Thursday, May 31, 2018

Passing the E.R.A.

IN THE EARLY NINETEEN SEVENTIES much was made about the ERA (Equal rights amendment, not earned run average). It was a more progressive era, during which it was considered important by many to enshrine in the law gender equality by adding an amendment to the national constitution stating that discrimination based on gender is illegal. After much ado, and after thirty five states had approved the twenty eighth amendment, it died, because, according to the constitution, thirty eight states are required to ratify a new amendment. Congress in 1972 had expressed a willingness to pass it, which is also required. One can hardly imagine today's conservative congress passing it; these are less progressive, less expansive, less tolerant times. My father, who at the time was a retired tort lawyer, issued his opinion that the amendment was unnecessary, because gender equality was already inherent in the body of the existing constitution. I couldn't find it then, and cannot now. The equal protection clause, perhaps? Amendments thirteen through fifteen?
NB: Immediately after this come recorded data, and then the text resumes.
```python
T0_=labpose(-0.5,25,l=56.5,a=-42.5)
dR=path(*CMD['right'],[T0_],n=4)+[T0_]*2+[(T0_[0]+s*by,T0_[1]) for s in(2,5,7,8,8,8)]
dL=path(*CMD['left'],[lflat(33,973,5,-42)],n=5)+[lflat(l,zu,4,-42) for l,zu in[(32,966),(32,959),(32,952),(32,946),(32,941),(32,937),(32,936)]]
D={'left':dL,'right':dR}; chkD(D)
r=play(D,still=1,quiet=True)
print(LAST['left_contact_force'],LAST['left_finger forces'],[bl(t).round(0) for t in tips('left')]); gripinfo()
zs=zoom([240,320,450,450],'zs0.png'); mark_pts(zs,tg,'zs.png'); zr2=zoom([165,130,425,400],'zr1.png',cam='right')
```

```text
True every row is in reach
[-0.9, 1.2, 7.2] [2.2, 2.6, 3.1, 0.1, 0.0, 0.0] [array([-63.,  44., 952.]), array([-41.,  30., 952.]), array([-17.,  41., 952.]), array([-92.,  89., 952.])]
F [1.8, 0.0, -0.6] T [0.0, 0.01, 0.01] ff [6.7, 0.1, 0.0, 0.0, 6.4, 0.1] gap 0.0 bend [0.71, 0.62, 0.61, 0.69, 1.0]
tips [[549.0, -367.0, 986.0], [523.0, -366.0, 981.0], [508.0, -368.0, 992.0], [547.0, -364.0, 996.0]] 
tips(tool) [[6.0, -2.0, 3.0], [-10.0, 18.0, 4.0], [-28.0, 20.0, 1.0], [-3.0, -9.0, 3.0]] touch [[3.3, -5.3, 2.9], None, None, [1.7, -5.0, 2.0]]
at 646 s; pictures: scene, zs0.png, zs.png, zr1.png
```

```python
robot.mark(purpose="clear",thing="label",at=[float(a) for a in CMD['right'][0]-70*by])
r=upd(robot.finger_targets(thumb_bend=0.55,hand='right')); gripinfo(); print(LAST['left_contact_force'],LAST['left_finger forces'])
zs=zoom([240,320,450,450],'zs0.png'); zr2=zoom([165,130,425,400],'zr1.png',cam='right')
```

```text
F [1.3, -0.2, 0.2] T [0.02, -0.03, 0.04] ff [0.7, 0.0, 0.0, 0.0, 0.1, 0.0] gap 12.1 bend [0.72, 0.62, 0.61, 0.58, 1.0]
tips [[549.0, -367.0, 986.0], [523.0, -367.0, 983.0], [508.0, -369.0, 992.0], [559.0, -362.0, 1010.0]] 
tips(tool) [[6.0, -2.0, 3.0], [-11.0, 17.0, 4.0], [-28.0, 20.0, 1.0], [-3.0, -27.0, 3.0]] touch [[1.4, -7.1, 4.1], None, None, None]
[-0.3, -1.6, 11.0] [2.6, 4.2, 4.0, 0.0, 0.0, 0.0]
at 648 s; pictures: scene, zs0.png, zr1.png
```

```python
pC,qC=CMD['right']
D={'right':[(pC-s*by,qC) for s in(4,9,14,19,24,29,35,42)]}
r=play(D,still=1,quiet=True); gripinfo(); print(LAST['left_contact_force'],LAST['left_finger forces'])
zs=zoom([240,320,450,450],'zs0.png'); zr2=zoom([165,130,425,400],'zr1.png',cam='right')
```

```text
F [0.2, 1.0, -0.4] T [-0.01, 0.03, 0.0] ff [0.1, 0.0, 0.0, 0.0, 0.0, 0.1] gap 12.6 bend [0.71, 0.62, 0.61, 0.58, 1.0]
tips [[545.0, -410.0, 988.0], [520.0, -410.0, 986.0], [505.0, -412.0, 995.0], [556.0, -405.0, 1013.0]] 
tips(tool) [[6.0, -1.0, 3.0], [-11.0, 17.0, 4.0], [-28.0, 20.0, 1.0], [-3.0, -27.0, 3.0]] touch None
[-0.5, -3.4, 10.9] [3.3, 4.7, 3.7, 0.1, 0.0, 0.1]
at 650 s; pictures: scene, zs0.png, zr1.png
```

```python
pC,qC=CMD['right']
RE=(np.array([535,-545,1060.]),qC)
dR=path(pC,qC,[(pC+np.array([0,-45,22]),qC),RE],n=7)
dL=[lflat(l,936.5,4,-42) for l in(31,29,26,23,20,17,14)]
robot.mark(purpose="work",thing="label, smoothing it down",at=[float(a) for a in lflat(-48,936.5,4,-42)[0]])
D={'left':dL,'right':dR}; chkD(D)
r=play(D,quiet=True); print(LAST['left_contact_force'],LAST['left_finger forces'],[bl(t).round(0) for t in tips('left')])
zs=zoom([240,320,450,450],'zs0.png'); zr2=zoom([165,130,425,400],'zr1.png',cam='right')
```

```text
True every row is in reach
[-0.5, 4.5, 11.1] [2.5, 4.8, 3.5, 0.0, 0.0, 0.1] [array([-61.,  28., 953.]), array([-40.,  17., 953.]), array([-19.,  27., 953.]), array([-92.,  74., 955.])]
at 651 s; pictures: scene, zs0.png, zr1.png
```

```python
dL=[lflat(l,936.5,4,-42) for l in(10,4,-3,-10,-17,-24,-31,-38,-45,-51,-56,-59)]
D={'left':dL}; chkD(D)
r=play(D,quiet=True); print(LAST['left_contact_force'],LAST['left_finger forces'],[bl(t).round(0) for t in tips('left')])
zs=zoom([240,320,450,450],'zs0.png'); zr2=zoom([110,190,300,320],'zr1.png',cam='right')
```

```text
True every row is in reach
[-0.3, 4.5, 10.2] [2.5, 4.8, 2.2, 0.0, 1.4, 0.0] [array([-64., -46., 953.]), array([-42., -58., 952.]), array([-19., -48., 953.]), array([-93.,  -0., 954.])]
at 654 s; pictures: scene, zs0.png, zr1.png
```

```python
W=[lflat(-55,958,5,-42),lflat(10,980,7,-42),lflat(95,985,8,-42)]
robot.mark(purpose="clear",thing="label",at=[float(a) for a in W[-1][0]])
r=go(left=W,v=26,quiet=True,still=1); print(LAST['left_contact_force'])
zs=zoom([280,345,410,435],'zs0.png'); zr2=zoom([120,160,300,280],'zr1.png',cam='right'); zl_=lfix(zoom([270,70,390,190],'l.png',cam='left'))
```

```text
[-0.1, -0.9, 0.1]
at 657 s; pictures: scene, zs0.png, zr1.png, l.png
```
Nowhere, not explicitly, is gender equality to be found in the constitution, unless one embraces a living, interpretative constitution, which my father certainly did not, he being a conservative. And even if an equal gender amendment turned out to be constitutionally redundant, what of it? What harm could it do? Better safe than sorry, eh? I always suspected, and still do, that daddy was opposed to legal gender equality because he was opposed to gender equality everywhere, that he considered women to be chattel property of their husbands, which in fact they were, legally, until the late nineteen seventies. We all use the great document to justify our own agendas. Now, two more states have ratified the ERA, Nevada and Maryland, bringing the total to thirty seven, one short of the necessary number. Could it be that we are on the verge of entering a more civilized modernity? Probably not; remember our conservative congress, which likes the constitution just the way it is, believing it to be perfect, even God given. And besides, most of our elected legislators most likely would, in a pinch, fall back on my father's lame excuse; that we do not need gender equality, because it is already there...somewhere.